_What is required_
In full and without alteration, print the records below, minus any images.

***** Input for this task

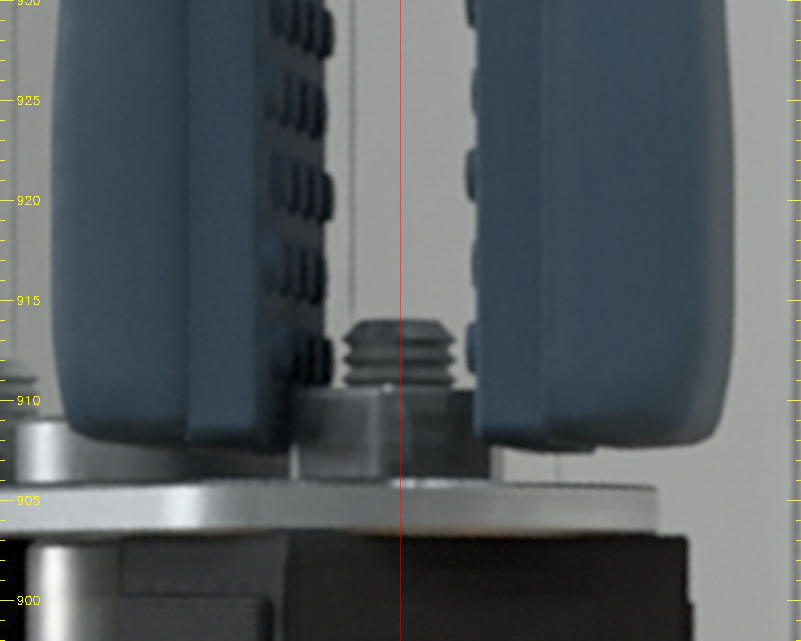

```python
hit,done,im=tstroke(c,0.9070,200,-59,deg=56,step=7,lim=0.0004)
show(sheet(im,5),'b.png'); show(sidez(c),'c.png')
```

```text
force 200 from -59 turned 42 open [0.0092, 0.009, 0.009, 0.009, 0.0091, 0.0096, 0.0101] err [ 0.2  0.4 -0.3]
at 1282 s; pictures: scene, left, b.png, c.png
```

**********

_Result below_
```python
hit,done,im=tstroke(c,0.9070,200,-59,deg=56,step=7,lim=0.0004)
show(sheet(im,5),'b.png'); show(sidez(c),'c.png')
```

```text
force 200 from -59 turned 42 open [0.0092, 0.009, 0.009, 0.009, 0.0091, 0.0096, 0.0101] err [ 0.2  0.4 -0.3]
at 1282 s; pictures: scene, left, b.png, c.png
```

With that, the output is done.